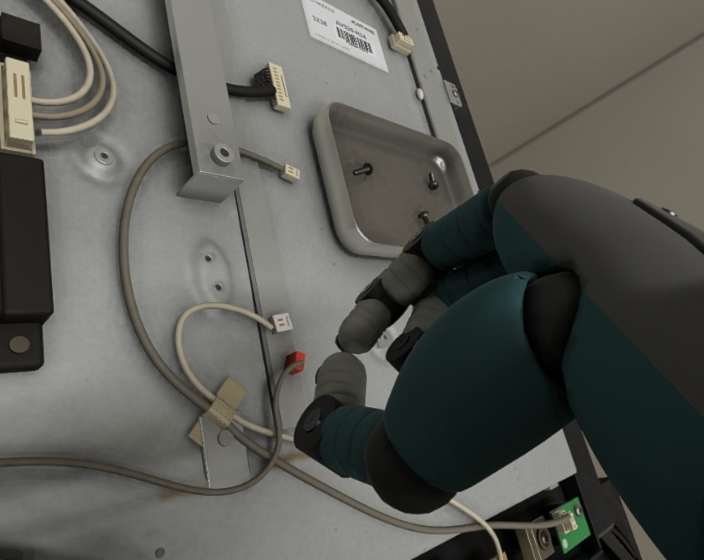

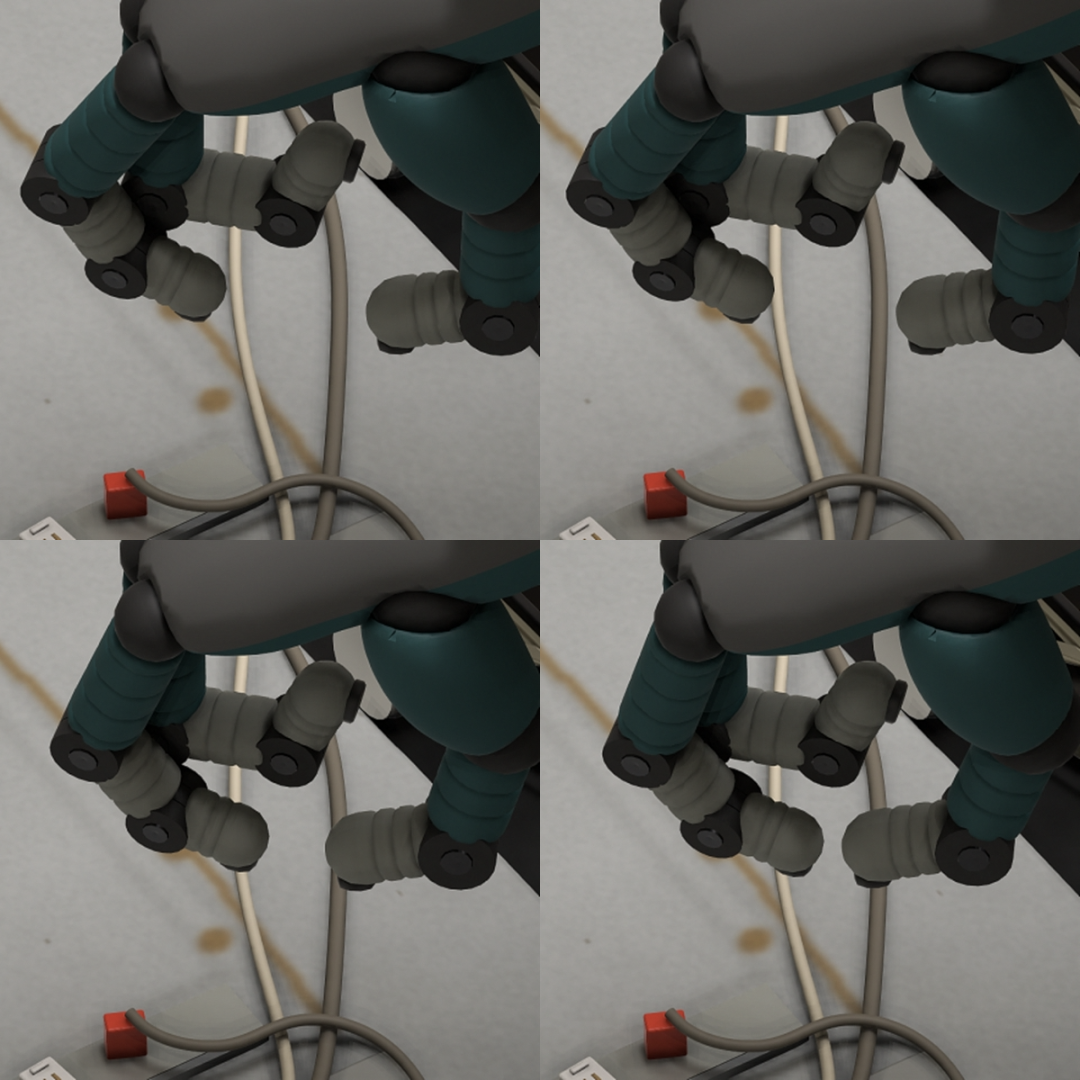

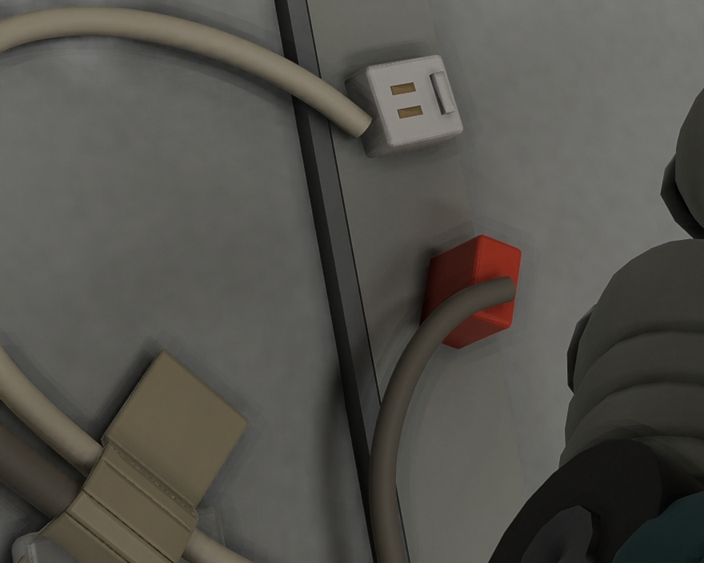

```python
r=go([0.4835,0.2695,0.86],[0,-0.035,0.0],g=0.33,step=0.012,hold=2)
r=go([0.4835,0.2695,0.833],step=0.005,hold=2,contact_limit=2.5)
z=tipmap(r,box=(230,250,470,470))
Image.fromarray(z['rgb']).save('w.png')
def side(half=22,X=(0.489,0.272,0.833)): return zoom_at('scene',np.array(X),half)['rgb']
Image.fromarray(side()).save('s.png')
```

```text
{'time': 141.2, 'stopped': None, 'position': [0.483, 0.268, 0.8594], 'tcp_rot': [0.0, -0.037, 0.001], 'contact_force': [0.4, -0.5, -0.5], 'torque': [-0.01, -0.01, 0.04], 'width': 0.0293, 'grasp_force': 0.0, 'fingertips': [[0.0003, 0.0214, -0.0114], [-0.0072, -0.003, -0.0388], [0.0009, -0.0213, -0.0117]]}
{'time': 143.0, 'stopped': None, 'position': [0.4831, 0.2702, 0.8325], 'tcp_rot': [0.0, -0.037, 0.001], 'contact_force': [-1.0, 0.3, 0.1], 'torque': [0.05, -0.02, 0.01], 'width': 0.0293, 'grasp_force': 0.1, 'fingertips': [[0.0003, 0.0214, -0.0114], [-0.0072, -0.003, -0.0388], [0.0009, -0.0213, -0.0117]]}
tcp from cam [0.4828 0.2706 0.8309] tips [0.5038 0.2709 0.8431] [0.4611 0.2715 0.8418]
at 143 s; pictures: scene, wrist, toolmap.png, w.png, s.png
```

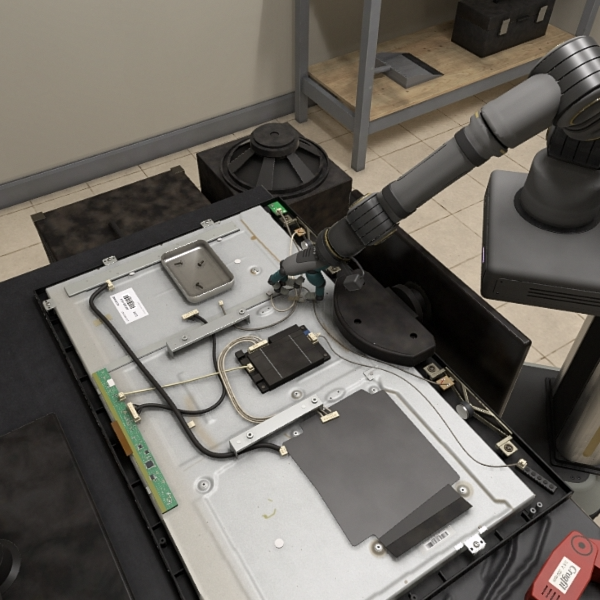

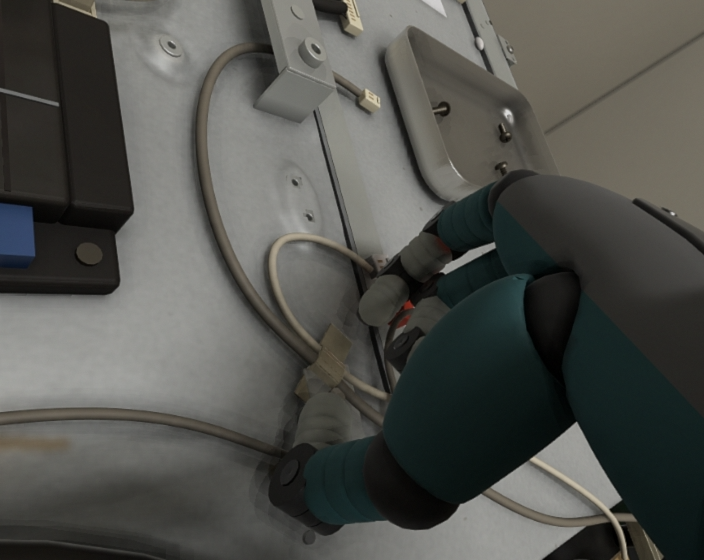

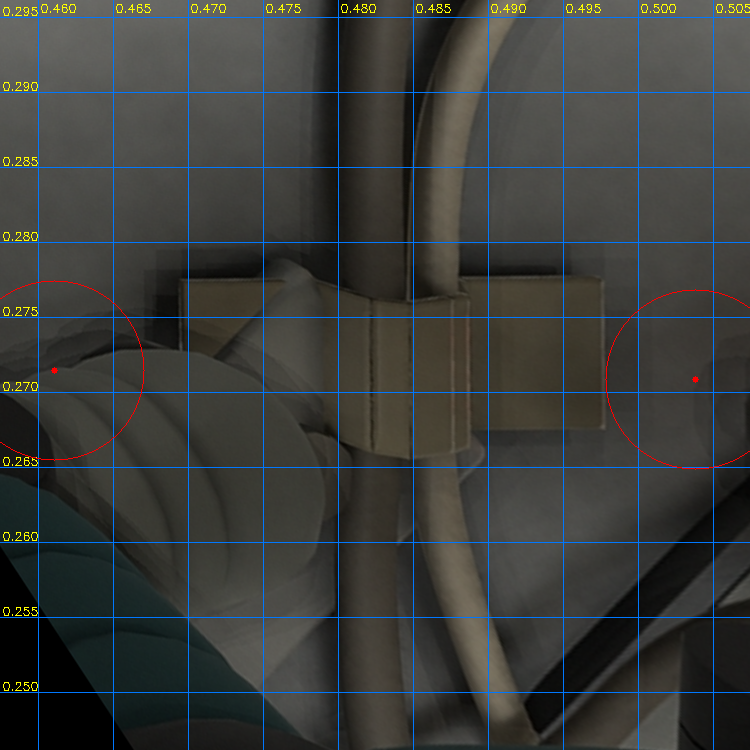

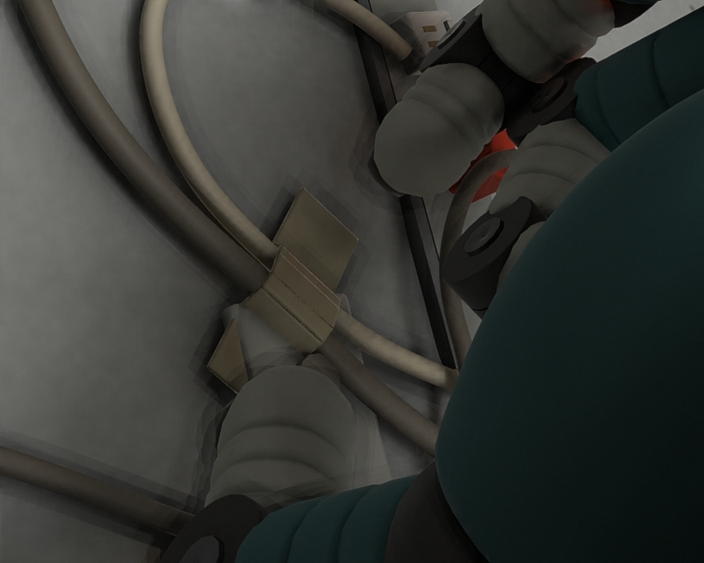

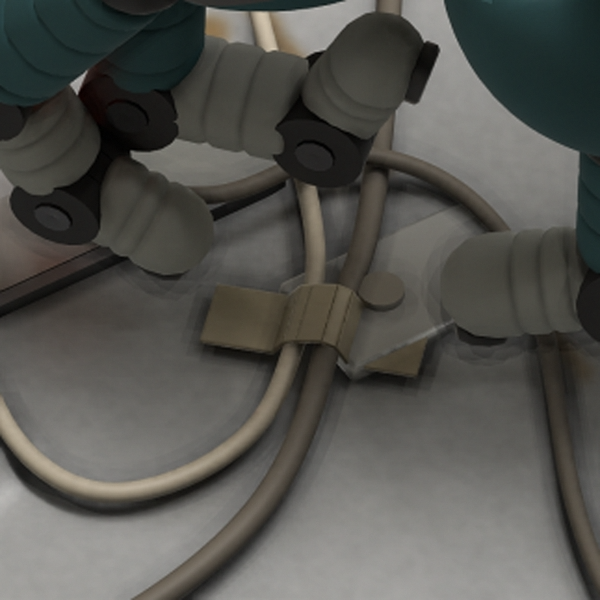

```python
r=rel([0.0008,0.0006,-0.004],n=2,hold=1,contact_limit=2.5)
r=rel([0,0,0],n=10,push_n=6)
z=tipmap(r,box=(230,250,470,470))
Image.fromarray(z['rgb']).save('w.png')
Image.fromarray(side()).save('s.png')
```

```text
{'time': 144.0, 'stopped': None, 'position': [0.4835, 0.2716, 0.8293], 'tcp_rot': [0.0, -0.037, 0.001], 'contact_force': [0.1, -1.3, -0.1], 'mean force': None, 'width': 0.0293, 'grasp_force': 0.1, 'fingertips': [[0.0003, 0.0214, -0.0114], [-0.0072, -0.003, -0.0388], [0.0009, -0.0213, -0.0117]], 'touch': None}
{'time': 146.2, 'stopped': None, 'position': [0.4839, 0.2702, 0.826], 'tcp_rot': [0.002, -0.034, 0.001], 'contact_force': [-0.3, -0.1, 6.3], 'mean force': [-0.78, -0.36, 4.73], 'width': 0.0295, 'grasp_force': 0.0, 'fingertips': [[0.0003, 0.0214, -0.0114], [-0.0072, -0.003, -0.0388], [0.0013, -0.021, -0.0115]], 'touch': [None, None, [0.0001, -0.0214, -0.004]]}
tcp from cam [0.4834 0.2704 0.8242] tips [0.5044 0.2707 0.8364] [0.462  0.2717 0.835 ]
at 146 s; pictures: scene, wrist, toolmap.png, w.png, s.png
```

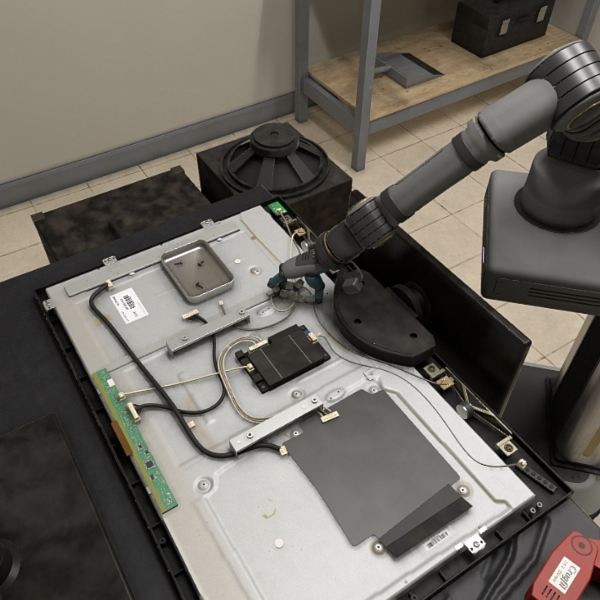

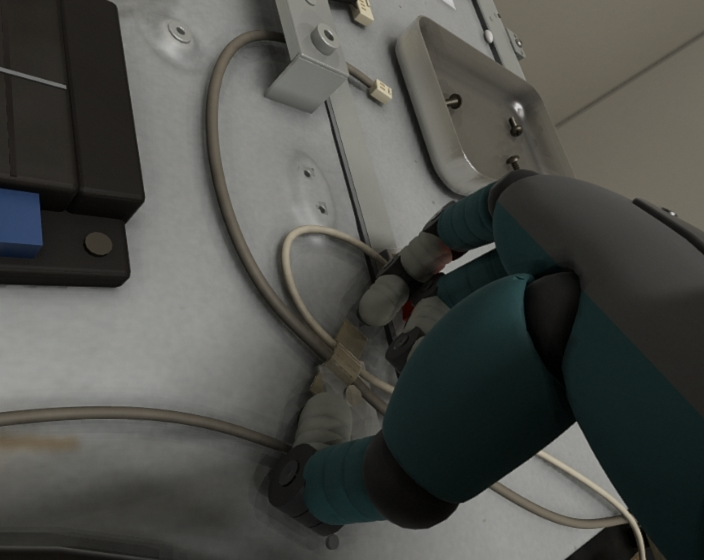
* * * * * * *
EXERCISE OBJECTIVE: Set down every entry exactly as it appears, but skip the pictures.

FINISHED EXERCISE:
```python
r=go([0.4835,0.2695,0.86],[0,-0.035,0.0],g=0.33,step=0.012,hold=2)
r=go([0.4835,0.2695,0.833],step=0.005,hold=2,contact_limit=2.5)
z=tipmap(r,box=(230,250,470,470))
Image.fromarray(z['rgb']).save('w.png')
def side(half=22,X=(0.489,0.272,0.833)): return zoom_at('scene',np.array(X),half)['rgb']
Image.fromarray(side()).save('s.png')
```

```text
{'time': 141.2, 'stopped': None, 'position': [0.483, 0.268, 0.8594], 'tcp_rot': [0.0, -0.037, 0.001], 'contact_force': [0.4, -0.5, -0.5], 'torque': [-0.01, -0.01, 0.04], 'width': 0.0293, 'grasp_force': 0.0, 'fingertips': [[0.0003, 0.0214, -0.0114], [-0.0072, -0.003, -0.0388], [0.0009, -0.0213, -0.0117]]}
{'time': 143.0, 'stopped': None, 'position': [0.4831, 0.2702, 0.8325], 'tcp_rot': [0.0, -0.037, 0.001], 'contact_force': [-1.0, 0.3, 0.1], 'torque': [0.05, -0.02, 0.01], 'width': 0.0293, 'grasp_force': 0.1, 'fingertips': [[0.0003, 0.0214, -0.0114], [-0.0072, -0.003, -0.0388], [0.0009, -0.0213, -0.0117]]}
tcp from cam [0.4828 0.2706 0.8309] tips [0.5038 0.2709 0.8431] [0.4611 0.2715 0.8418]
at 143 s; pictures: scene, wrist, toolmap.png, w.png, s.png
```






```python
r=rel([0.0008,0.0006,-0.004],n=2,hold=1,contact_limit=2.5)
r=rel([0,0,0],n=10,push_n=6)
z=tipmap(r,box=(230,250,470,470))
Image.fromarray(z['rgb']).save('w.png')
Image.fromarray(side()).save('s.png')
```

```text
{'time': 144.0, 'stopped': None, 'position': [0.4835, 0.2716, 0.8293], 'tcp_rot': [0.0, -0.037, 0.001], 'contact_force': [0.1, -1.3, -0.1], 'mean force': None, 'width': 0.0293, 'grasp_force': 0.1, 'fingertips': [[0.0003, 0.0214, -0.0114], [-0.0072, -0.003, -0.0388], [0.0009, -0.0213, -0.0117]], 'touch': None}
{'time': 146.2, 'stopped': None, 'position': [0.4839, 0.2702, 0.826], 'tcp_rot': [0.002, -0.034, 0.001], 'contact_force': [-0.3, -0.1, 6.3], 'mean force': [-0.78, -0.36, 4.73], 'width': 0.0295, 'grasp_force': 0.0, 'fingertips': [[0.0003, 0.0214, -0.0114], [-0.0072, -0.003, -0.0388], [0.0013, -0.021, -0.0115]], 'touch': [None, None, [0.0001, -0.0214, -0.004]]}
tcp from cam [0.4834 0.2704 0.8242] tips [0.5044 0.2707 0.8364] [0.462  0.2717 0.835 ]
at 146 s; pictures: scene, wrist, toolmap.png, w.png, s.png
```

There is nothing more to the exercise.